Substance | Melting point/°C | Boiling point/°C | Solubility in water at 25°C |
| A | 30 | 117 | Insolube |
| B | 31 | 160 | Insoluble |
| C | 1200 | 1200 | Insoluble |
(i) If A and B are miscible when melted and B and C react when heated, describe how a mixture of A, B, and C could be separated.
(ii) When 25.25g of the mixture A, B and C was separated, 7.52 g of A and 8.48 g of B were recovered. Assuming i there was no loss of components during separation, calculate the percentage by mass of C in the mixture
Explanation
(a)(i) Diffusion is the movement of particles from the region of higher concentration to the region of lower concentration
(ii) Charles' Law states that the volume of a given mass of gas is directly proportional to its absolute temperature at a constant pressure.
(iii)
(iv) \(\frac{V_1}{T_1} = \frac{V_2}{T_2}\) \(T_2 = \frac{T_1V_2}{V_1}\)

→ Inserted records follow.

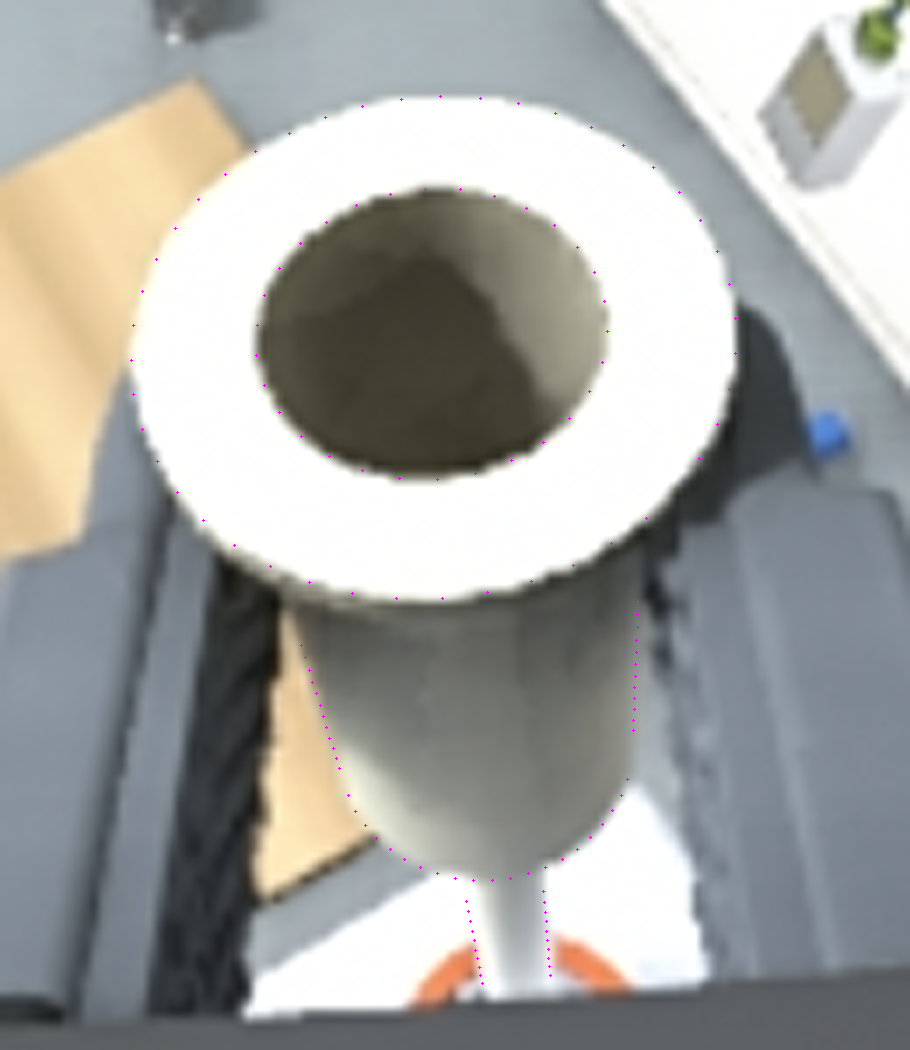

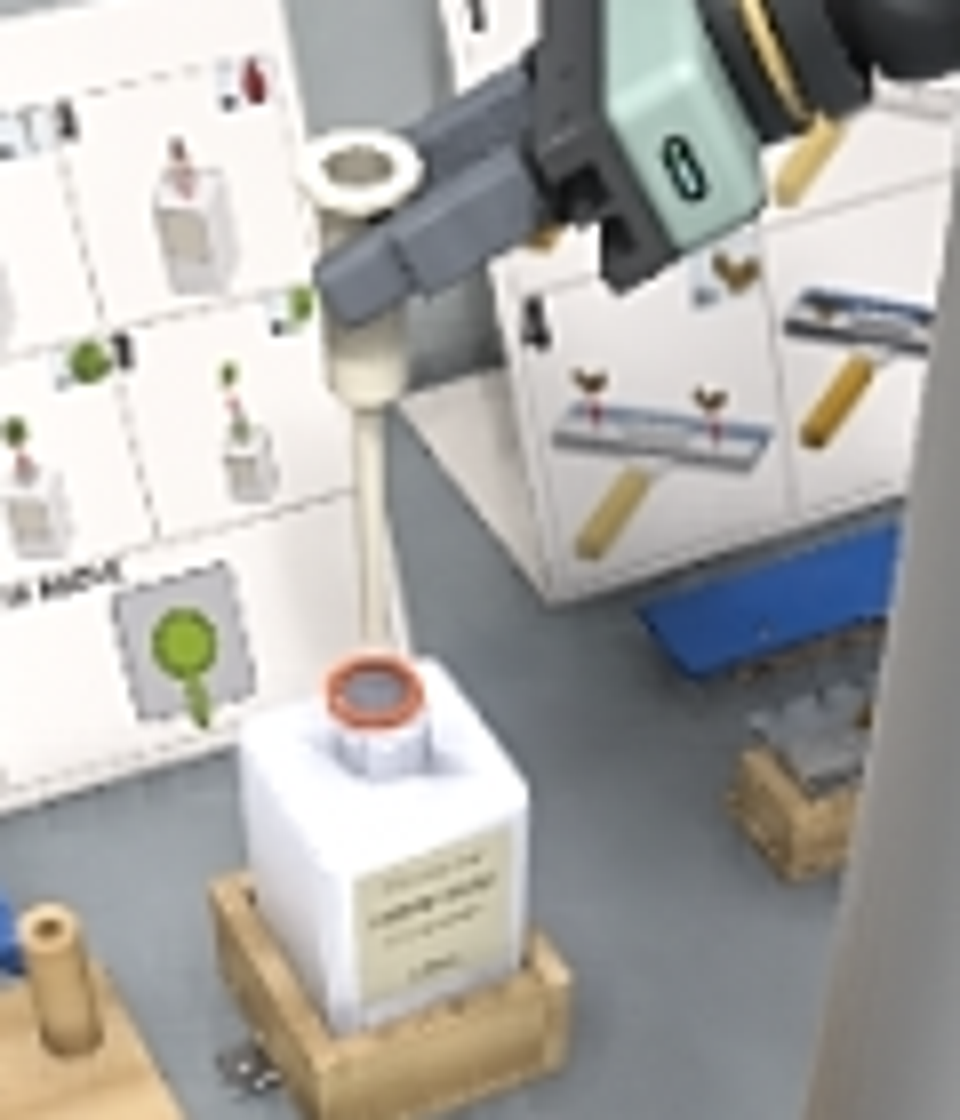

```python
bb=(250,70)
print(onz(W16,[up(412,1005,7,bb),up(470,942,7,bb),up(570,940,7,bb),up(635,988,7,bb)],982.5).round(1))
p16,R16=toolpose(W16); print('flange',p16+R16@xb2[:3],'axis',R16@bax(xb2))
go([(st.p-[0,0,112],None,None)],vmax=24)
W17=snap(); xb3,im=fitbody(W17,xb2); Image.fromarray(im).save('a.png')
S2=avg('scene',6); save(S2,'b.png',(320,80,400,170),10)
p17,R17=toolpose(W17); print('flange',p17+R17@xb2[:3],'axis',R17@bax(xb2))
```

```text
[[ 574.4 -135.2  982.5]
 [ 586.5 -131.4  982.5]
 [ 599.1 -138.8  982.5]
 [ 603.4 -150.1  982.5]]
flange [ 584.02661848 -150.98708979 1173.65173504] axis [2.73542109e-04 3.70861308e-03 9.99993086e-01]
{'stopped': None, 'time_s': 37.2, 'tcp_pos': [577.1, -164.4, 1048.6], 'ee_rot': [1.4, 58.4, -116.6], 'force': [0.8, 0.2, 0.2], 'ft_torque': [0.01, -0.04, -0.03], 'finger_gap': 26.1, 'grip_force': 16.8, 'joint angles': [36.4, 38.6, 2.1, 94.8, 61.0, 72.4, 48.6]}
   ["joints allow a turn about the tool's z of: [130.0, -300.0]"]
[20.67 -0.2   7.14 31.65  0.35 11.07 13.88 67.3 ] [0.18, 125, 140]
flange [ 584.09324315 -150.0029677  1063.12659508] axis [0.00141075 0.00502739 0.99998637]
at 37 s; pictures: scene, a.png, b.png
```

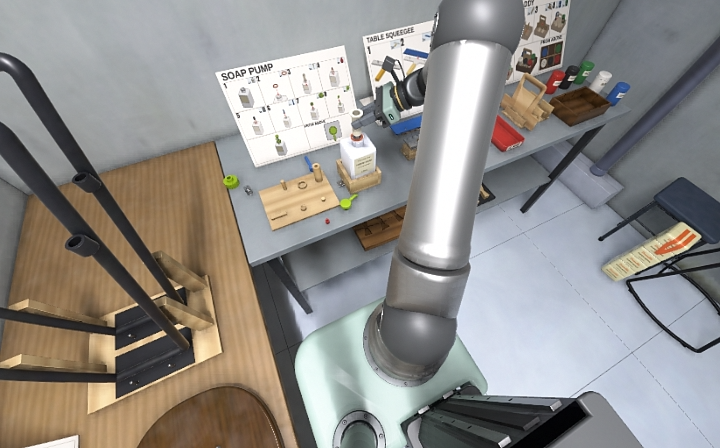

\(T_2 = \frac{300 \times 300}{150} = 600k\)
(v)(i) Solid < liquid < gas / solid, liquid, gas
(ii) Gas < liquid < Solid / gas, liquid, solid
b)(i) In a reversible reaction at equilibrium, if any will of the factors affecting the equilibrium is altered, the position of equilibrium will change so as to annul the effect of the change
(ii) Oxide I
% of O\(_2\) = 11.1 %
% by mass of metal = 88.9%
11.1 of O\(_2\) combined with 88.9 of metal
100 of O\(_2\) = \(\frac{100}{88.9}\) = 800.9g
Oxide II
% of O\(_2\) = 20%
% by mass of metal = 80%
20 of O\(_2\) combined with 80 of metal
100 of O\(_2\) = \(\frac{100}{ 80}\) = 400g
Ratio of metal in both oxides = 800. 9 : 400
2 : 1
(c)(i) Add water to mixture A, B and C and stir.
— C dissolves
— Filter to obtain C as filtrate and A and B as residue
— Heat residue until melted.
— Separate by simple distillation
— Evaporate filtrate to dryness to obtain solid C
— Pure A is collected at 117°C and pure B at 160°C
(ii) Mass of mixture = 25.25g
Mass A + B = 7.52g + 8.48g
= 16.00g
Mass of C = 25.25 - 16.00g
= 9.25g
% of C in mixture = \(\frac{9.25}{25.25}\) x 100
= 36.6%